French officials weren't pulling any punches on Sanofi's ($SNY) job-cutting plans. The drugmaker's restructuring plans were "unacceptable" and "abusive," politicians said. And Sanofi's top management were a bunch of "gangsters" for proposing them. Some local officials took to the streets along with protesting Sanofi employees.
Government officials applied more direct pressure behind closed doors, and by the time Sanofi officially announced its restructuring today, it had backed off its original job-cutting target of 2,300, in favor of a 900-job reduction via voluntary exits, early retirements and transfers over the next few years.
Minister Arnaud Montebourg, one of the leading critics, told journalists that Sanofi had initially planned to cut 2,300 jobs. At a meeting last evening, the company offered to reduce that number to 1,370, but Montebourg asked for more, Reuters reports.

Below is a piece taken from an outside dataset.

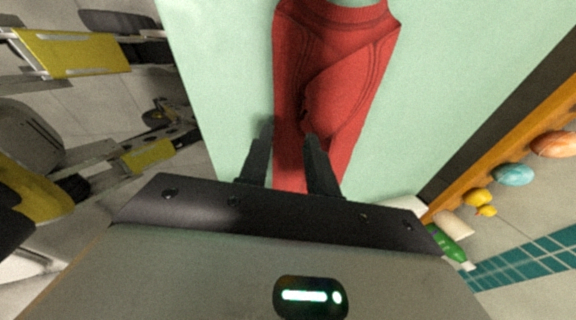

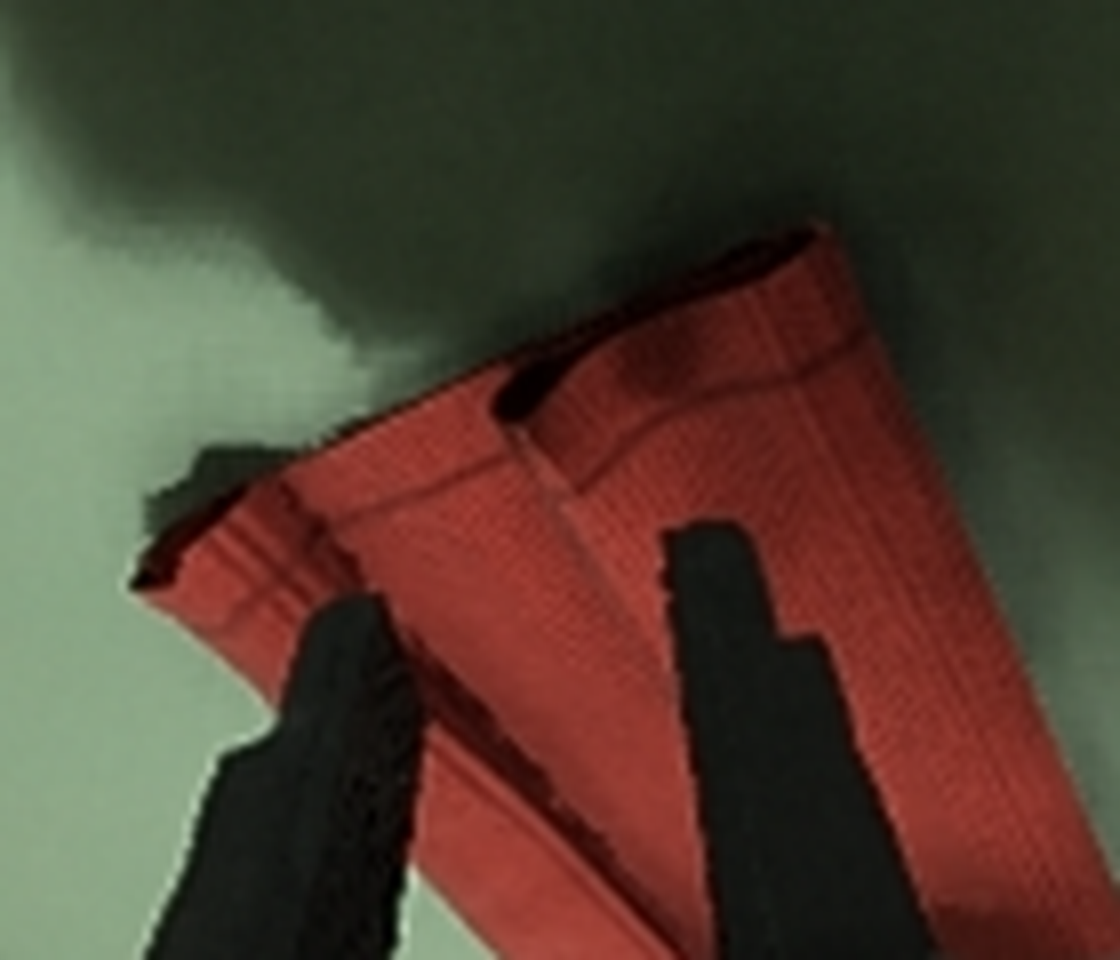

"A company that's earning money cannot behave like a company in trouble," he told reporters. "After a meeting with the CEO, whom I saw again last night, I explained that this layoff plan was abusive and that it needed to be reduced, which has been done in two waves."
That's not to say that union leaders are happy with the scaled-back plan. "900 job cuts is 900 too many," CGT rep Laurent Ziegelmeyer told Bloomberg.
The future of Sanofi's Toulouse R&D facility remains up in the air as well. The 900 job-cutting number "doesn't take into account staff in Toulouse," union reps maintain, adding that 1,500 jobs are at risk when the 600 positions in Toulouse are included.
"The function of the Toulouse site remains to be specified," the company said in a statement. "[A] working group including Sanofi representatives, national and local authorities will be created ... to find concrete solutions for the site."